Well, that bothered him.  Maybe hiaqua or some other treasure was in her basket.  He told himself it wasn’t hers.  It was his.  She was his.  One day she went out over a slope picking salal berries, and he couldn’t stand it anymore.  He opened her little basket.  He opened it—and closed it again.  He left it just the way he found it.  When she came back she looked at him.

“You opened my basket.”

“Nothing.  You made a big secret, but there’s nothing in your basket.”

“Nothing?  What is in there is very great.”  She picked up her basket and walked right out the door and right down to the lake.  She walked right into the water and right down under the waves.

The man kept thinking, Nothing.  Pretty soon the lake began to drain off.  He started running around the shore.  Nothing, he could do nothing to stop the lake from draining down a hole in the bottom.  And that’s what he had left, a big hole.  He went up to his Long House, but his dried meat and fish had gotten spoiled.

So he set out to wander the hills again, like before, but now all the animals and fish saw him coming.  They scattered and hid away.  He dug for roots, but they were old and hard, or punky and full of worms.  He searched the fields for camas bulbs, but the bears had got there first, and the same with the berries.  He began to starve, more and more every day.  So then one day he just picked a spot near a stream and sat down with an open heart and an empty belly.

Night and day he sat there and got weaker, but he had a sense he better not take even one sip of water from that stream.  But he did something then he’d never done.  He took a bath.  He washed himself all over in the stream, without taking one sip.  Every day he washed.  But a few days of this, and he was getting to the end of his life.
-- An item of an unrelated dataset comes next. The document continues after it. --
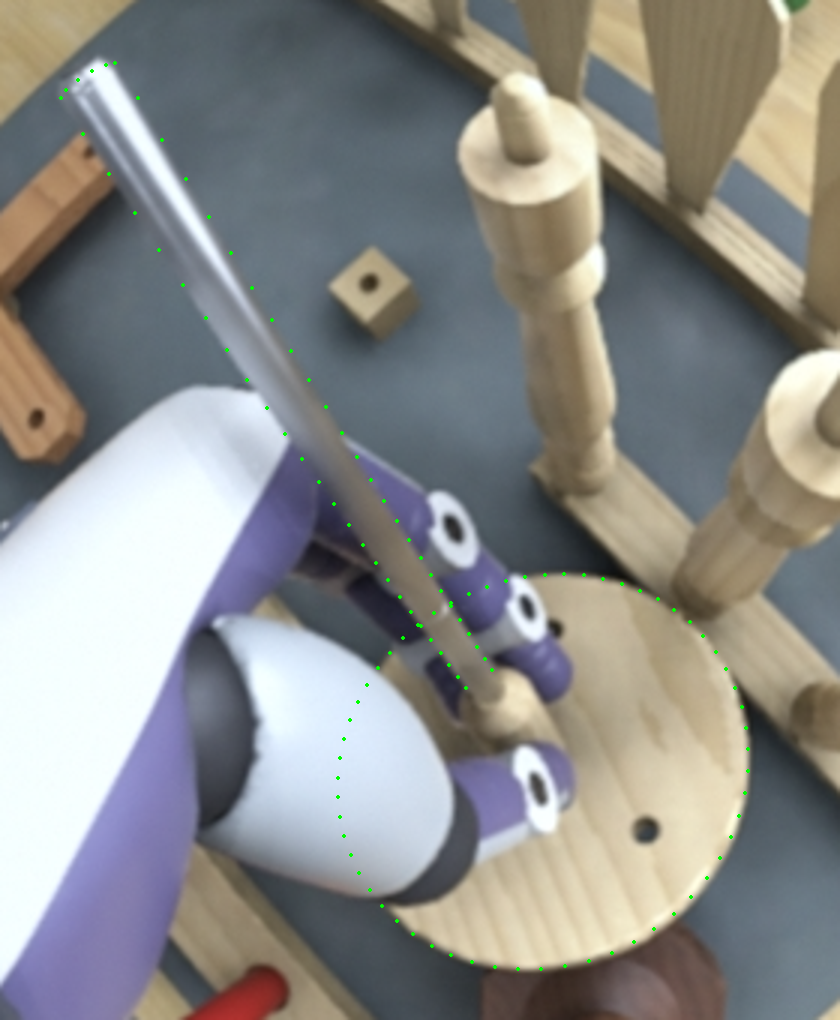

One night he looked up and cried out to the stars.  One star floated down—basket woman.  She kept her distance, but he was too weak to make a move.  How long did he sit and stare at her?  But then she opened her basket.  What did he see?

His eyes began to burn with the first tears he’d ever shed.  They burned on his cheeks until a flood of them peeled off his old leather skin.  All night he kept shedding tears, and he lost sight of her, but when morning came he knew without seeing that she was still around.

As weak as he was, he got up and went down and took a sip of water from the stream.  There was a little trout under the bank that offered itself.  He splashed it onto the rocks.  Then he made his thanks and roasted and ate it.  He saved every last one of its bones and dropped them in the stream to make a return for that trout.

Now the trees and bushes and birds, all the lives around him, he treated like family.  And they were, even the stones.  He had family after all.  Some nights he caught sight of a star dropping down.  That’s when he knew that her basket was still full.  May it be so.  It was his prayer.  And may it still be.